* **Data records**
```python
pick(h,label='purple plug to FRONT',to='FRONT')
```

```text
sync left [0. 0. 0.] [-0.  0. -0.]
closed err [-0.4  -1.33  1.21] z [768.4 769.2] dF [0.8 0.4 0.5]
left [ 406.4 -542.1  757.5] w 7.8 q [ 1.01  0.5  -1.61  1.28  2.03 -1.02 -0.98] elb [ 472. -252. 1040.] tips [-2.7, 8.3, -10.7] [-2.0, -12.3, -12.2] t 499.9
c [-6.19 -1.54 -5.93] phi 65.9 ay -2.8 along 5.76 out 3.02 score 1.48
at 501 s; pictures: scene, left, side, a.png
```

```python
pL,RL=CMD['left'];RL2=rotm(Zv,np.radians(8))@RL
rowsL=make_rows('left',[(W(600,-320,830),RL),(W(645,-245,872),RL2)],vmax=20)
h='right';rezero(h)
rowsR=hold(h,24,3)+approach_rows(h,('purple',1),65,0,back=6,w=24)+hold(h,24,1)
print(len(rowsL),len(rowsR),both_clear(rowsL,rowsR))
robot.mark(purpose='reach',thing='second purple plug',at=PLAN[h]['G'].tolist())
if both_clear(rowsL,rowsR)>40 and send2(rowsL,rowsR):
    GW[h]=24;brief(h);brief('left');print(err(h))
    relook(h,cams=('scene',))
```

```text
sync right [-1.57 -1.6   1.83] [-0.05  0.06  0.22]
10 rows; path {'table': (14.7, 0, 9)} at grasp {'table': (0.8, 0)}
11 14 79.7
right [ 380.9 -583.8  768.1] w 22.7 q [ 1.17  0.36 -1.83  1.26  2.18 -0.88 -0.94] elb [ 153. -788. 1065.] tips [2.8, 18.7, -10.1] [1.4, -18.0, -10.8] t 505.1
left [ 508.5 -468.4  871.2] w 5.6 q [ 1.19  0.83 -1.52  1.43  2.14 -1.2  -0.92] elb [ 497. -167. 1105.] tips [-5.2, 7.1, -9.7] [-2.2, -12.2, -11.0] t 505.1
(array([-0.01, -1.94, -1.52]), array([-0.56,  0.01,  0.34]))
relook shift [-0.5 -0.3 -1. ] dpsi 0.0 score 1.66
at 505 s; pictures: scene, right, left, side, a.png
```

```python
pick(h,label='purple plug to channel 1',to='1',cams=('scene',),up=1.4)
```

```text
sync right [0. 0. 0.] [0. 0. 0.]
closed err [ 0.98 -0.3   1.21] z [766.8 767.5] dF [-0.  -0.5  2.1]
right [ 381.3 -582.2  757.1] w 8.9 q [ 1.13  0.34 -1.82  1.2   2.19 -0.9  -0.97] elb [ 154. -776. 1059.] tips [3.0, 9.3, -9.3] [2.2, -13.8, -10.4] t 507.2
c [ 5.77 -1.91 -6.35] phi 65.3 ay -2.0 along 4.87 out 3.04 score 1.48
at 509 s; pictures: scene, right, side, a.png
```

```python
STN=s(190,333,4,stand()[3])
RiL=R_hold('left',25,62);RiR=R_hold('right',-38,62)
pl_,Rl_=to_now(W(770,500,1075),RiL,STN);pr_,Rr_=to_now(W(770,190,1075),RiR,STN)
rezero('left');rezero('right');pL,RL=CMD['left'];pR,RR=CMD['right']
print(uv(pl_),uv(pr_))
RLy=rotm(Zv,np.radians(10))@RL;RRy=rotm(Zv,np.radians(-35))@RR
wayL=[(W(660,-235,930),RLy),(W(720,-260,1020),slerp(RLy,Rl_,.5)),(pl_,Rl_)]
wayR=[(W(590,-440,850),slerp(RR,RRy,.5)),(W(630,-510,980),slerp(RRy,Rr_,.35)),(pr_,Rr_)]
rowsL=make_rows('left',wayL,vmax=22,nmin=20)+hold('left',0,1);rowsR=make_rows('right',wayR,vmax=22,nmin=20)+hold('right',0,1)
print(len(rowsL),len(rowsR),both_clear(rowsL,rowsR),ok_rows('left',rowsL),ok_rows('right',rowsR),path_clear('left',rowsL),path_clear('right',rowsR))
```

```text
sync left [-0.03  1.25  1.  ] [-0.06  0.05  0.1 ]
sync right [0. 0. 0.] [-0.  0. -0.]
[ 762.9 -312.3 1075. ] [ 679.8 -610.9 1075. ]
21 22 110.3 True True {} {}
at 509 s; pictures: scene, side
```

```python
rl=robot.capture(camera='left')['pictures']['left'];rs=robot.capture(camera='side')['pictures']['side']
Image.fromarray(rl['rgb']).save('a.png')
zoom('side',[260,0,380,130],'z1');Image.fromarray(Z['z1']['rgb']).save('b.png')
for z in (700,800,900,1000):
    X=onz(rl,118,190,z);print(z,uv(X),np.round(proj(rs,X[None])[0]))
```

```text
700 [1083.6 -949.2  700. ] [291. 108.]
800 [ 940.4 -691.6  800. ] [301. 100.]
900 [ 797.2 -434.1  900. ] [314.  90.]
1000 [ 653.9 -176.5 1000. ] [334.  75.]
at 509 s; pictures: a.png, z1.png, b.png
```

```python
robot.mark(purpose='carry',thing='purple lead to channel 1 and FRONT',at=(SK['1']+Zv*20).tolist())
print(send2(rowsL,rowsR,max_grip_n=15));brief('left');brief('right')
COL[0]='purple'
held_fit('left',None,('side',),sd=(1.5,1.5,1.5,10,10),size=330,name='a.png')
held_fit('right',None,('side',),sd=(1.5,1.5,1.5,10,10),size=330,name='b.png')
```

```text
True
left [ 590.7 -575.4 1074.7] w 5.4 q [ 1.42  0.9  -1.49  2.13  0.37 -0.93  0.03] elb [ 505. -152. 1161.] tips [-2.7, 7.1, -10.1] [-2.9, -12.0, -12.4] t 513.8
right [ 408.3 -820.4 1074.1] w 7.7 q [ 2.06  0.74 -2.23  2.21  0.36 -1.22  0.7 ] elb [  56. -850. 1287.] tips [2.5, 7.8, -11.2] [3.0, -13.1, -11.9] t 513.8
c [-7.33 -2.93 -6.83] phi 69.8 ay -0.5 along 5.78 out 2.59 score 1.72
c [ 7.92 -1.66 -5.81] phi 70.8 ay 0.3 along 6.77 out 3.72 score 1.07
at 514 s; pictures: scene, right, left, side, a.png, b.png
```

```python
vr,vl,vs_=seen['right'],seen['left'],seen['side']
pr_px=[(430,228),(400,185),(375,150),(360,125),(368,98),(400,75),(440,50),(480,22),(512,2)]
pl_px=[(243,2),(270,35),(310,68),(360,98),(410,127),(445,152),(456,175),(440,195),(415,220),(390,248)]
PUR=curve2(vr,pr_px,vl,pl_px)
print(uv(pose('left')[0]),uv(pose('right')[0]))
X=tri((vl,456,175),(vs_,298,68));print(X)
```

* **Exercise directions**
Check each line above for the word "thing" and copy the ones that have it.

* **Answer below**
robot.mark(purpose='reach',thing='second purple plug',at=PLAN[h]['G'].tolist())
robot.mark(purpose='carry',thing='purple lead to channel 1 and FRONT',at=(SK['1']+Zv*20).tolist())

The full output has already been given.